Abstract

One of the effects of climate change can be the change in geographic distribution and intensity of the transmission of vector-borne diseases such as malaria. Given the most conservative estimate of change, these diseases are expected to occur, compared with the past and presence, at higher latitudes and altitudes. A slight rise in ambient temperature and rainfall can extend the duration of the season in which mosquito vectors are transmitting the causative agents of malaria. The parasites that they transmit usually benefit from increased temperatures, as both their reproduction and development are then accelerated, too. Thus, it seemed prudent to examine potential effects on the seasonal transmission gate due to the predicted climate changes.

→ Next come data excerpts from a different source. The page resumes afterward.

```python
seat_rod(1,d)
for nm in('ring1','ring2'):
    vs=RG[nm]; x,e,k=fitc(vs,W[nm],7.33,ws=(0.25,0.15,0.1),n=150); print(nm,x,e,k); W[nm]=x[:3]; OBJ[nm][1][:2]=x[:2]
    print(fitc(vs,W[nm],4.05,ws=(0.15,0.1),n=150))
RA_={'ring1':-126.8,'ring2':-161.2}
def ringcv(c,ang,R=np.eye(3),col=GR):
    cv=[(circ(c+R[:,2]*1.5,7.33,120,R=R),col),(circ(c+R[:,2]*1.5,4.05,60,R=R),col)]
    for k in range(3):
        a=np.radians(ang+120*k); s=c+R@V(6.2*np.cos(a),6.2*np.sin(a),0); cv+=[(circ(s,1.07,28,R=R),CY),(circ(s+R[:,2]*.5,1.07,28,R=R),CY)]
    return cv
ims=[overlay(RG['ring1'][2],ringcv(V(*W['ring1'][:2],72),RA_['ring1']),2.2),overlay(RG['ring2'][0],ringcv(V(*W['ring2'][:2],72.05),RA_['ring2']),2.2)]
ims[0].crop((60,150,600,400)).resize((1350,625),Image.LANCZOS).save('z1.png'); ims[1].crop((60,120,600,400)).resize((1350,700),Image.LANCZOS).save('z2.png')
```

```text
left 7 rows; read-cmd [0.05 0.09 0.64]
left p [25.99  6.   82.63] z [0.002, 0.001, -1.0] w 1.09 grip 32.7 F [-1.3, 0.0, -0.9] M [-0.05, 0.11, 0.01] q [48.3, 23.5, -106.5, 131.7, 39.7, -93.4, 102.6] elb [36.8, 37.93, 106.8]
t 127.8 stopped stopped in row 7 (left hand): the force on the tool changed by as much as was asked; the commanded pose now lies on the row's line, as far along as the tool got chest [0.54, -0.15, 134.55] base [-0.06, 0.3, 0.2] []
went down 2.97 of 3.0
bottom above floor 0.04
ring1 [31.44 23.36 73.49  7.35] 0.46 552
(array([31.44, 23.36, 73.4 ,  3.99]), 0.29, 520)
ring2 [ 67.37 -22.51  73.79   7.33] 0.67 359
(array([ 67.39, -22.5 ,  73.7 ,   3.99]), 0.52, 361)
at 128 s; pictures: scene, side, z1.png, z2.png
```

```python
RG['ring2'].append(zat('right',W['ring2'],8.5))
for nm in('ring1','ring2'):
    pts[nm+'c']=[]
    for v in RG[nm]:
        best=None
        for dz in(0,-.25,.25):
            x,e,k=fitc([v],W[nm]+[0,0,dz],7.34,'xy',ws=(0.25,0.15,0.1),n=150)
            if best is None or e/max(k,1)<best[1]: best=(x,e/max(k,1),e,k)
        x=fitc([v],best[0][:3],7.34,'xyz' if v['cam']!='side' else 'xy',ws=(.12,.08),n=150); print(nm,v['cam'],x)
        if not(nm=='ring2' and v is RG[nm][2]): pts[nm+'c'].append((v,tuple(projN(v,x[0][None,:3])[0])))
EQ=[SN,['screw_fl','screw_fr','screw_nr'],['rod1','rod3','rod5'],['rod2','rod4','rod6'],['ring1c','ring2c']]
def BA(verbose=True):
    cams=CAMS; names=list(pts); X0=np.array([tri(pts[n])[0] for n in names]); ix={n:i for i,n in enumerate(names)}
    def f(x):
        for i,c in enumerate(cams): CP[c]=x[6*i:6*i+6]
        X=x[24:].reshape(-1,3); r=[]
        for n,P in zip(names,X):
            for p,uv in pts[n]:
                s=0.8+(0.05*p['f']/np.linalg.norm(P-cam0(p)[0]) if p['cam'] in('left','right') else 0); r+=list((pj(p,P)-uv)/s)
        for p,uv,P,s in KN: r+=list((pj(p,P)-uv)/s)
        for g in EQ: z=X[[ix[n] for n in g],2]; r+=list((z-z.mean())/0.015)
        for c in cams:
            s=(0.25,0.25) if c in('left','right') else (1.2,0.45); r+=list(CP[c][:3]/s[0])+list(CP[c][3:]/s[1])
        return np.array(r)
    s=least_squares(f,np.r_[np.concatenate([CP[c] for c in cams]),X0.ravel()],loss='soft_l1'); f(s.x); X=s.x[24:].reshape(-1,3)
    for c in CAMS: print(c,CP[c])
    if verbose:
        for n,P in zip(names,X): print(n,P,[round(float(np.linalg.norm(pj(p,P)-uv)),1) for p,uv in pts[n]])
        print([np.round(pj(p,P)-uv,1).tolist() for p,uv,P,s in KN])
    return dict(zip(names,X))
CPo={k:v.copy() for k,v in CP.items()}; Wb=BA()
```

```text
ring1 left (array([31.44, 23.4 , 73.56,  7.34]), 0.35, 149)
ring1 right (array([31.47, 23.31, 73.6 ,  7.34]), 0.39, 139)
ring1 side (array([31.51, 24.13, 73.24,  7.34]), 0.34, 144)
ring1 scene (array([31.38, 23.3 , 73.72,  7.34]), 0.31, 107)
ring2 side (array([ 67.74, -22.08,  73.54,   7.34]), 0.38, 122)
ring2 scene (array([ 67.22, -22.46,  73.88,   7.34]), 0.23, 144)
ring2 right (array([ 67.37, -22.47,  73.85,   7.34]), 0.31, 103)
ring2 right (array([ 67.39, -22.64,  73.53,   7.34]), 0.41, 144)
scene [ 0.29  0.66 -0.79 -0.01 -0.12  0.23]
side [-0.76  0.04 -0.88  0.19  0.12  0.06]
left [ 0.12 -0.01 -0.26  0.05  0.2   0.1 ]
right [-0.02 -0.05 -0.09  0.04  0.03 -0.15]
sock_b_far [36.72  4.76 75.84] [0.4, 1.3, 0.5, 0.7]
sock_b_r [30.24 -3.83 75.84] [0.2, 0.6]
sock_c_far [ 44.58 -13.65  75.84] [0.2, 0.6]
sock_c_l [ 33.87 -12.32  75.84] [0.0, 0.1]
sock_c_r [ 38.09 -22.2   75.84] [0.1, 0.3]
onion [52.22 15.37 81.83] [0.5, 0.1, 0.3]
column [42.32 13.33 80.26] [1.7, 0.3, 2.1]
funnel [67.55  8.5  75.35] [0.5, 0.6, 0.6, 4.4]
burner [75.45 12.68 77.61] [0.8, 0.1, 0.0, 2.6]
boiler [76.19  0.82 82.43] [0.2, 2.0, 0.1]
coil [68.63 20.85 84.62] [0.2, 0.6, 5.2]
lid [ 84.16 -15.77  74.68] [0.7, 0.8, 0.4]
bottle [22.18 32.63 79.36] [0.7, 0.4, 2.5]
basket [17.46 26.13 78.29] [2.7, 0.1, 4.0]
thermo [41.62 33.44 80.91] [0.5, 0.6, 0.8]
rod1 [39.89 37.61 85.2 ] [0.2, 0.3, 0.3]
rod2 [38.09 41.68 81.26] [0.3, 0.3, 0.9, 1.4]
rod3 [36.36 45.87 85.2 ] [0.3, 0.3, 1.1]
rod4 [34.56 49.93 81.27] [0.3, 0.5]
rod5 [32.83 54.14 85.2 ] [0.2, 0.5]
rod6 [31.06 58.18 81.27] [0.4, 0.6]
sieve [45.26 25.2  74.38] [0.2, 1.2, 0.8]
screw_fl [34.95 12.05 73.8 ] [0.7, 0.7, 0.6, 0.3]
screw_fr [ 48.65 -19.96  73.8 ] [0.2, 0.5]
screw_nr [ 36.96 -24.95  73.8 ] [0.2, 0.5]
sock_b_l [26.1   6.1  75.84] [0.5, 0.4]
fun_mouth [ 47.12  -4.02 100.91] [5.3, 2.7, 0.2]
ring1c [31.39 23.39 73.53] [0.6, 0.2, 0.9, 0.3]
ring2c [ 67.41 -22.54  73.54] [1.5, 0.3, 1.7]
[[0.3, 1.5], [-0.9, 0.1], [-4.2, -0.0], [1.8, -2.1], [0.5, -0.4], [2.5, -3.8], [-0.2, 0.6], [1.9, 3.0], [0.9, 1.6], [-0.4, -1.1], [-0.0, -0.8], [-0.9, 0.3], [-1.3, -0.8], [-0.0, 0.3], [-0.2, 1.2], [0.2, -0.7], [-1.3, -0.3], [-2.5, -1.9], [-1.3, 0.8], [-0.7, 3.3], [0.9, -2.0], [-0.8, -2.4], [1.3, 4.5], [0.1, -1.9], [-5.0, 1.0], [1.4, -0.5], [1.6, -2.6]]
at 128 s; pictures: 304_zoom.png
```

Lower Saxony (north-western Germany) is a former malaria region with highest incidences of Anopheles atroparvus and tertian malaria along the coastal zones before malaria had finally become extinct in the early 1950s. Nevertheless, the Anopheles mosquitoes which transmit the malaria pathogens have still been present in Lower Saxony up to now. This together with the climate change-related implications gave reason to investigate whether a new autochthonous transmission could take place if the malaria pathogen is introduced again in Lower Saxony. Thus, the spatial and temporal structure of temperature-driven malaria transmissions was investigated using the basic reproduction rate ( R 0) to model and geostatistically map areas at risk for an outbreak of tertian malaria due to measured (1947–1960, 1961–1990, 1985–2004) and predicted (2020, 2060, 2100, each best case and worst case scenario) air temperatures. The respective risk maps show that the gate of potential tertian malaria transmissions in terms of R 0 could be expected to increase from 2 months in the past to 6 months in the future in Lower Saxony. Past and recent findings of A. atroparvus coincide with those regions where the potential malaria transmission gate accounts for 4 months in 2060 (best case scenario) and for 6 months in 2100 (worst case scenario) and, in addition, where tertian malaria occurred up to the 1950s. The geostatistically estimated malaria risk maps were intersected by a map on ecological land units. This approach made an ecoregionalisation of the risk estimation possible.